(Reuters) – Peloton Interactive Inc has escaped rival Mad Dogg Athletics’ claims that it infringed Mad Dogg’s exercise-bike patents, after an East Texas federal court found the relevant parts of the Mad Dogg patents were likely related to abstract ideas.
Peloton showed that Mad Dogg’s patents were directed to the patent-ineligible concepts of «providing instruction for an exercise bike class» and «collecting, analyzing, and presenting information,» U.S. District Judge Rodney Gilstrap said Wednesday in dismissing Mad Dogg’s complaint.
Gilstrap stopped short of holding the patents invalid as a matter of law, but said there was a «clear absence of factual allegations to support the eligibility of the patents-in-suit,» and gave Mad Dogg the chance to file a new complaint to address patent eligibility.
Peloton’s lead attorney Steve Feldman of Latham & Watkins said in a statement that he was «thrilled» with the decision.
Mad Dogg declined to comment, and its attorneys David Gindler of Milbank and Elizabeth DeRieux of Capshaw DeRieux didn’t immediately respond to a request for comment.
Peloton didn’t immediately respond to a request for comment; neither did Mad Dogg or its attorneys David Gindler of Milbank and Elizabeth DeRieux of Capshaw DeRieux.

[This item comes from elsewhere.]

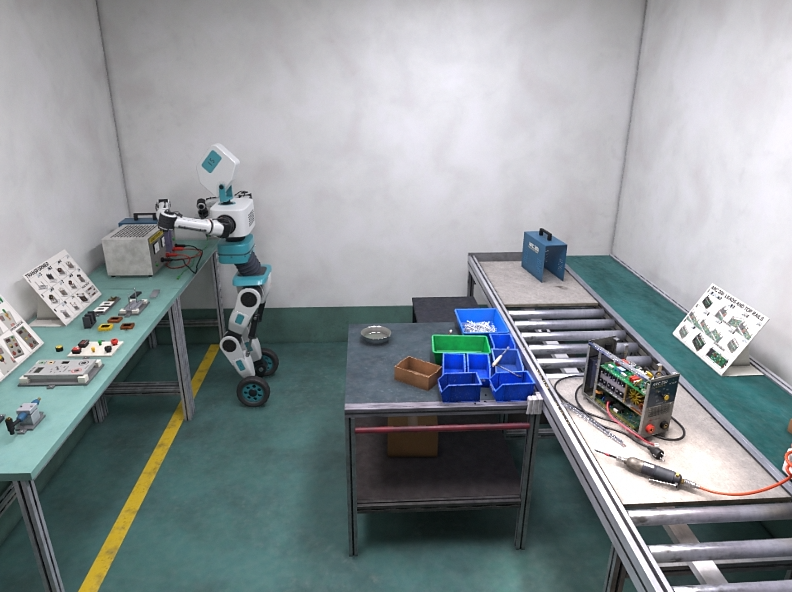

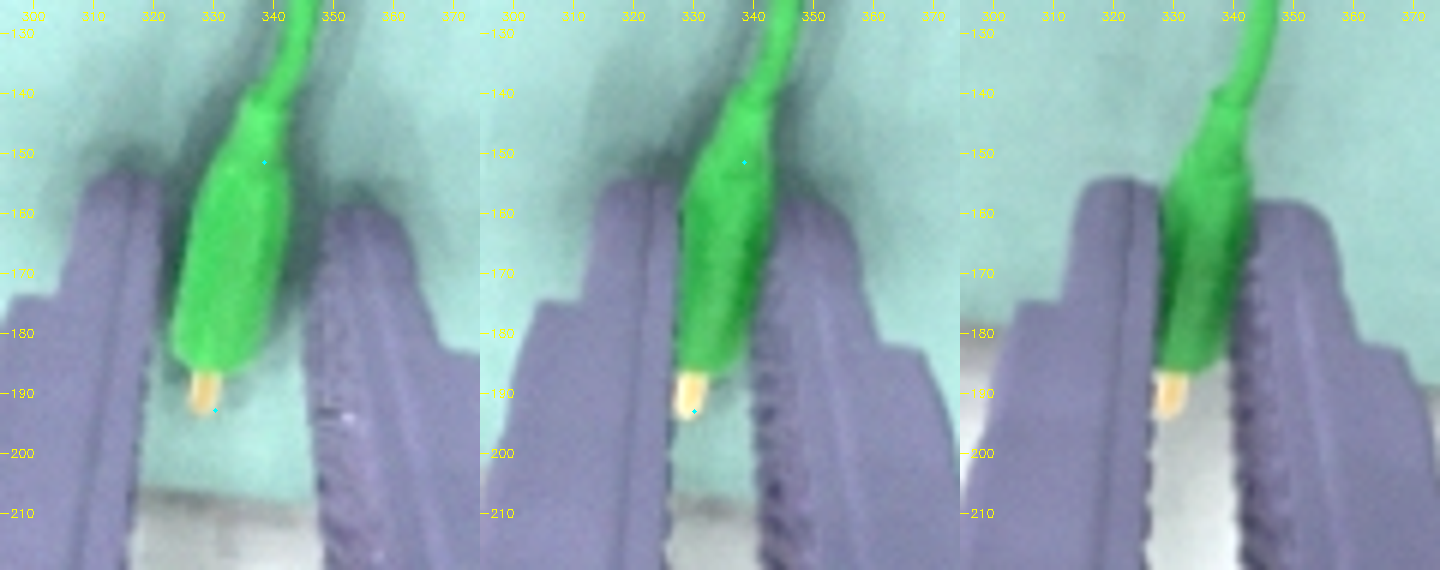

Peloton, a popular New York-based at-home fitness company, has also been involved in patent disputes with rivals, including Flywheel and NordicTrack maker iFit.
Venice, California-based Mad Dogg, known for its «Spinning» bikes, sued Peloton last year for allegedly infringing two of its patents related to «the world’s first touch-screen display-controlled indoor cycling bike,» which included «instructor-led coaching» videos and heart-rate training.
In February, Peloton told the Marshall, Texas court that the Mad Dogg patents, granted in 2017 and 2018, were unenforceable because they related to the abstract idea of «providing instruction for using an exercise bike.»
That same month, Peloton also asked the U.S. Patent and Trademark Office to cancel Mad Dogg’s federal trademarks for «Spin» and «Spinning,» arguing they had become generic.
Gilstrap agreed on Wednesday that the patents’ alleged innovation of using a computer on a bike to simulate an instructor’s class and store workout information wasn’t patent eligible. Simulating a cycling class is an abstract idea, and Mad Dogg didn’t show that the invention included a patentable improvement to computer functioning, Gilstrap said.
Gilstrap also said Mad Dogg didn’t demonstrate that the patents contained an inventive concept that would save them.
The case is Mad Dogg Athletics Inc v. Peloton Interactive Inc, U.S. District Court for the Eastern District of Texas, No. 2:20-cv-00382.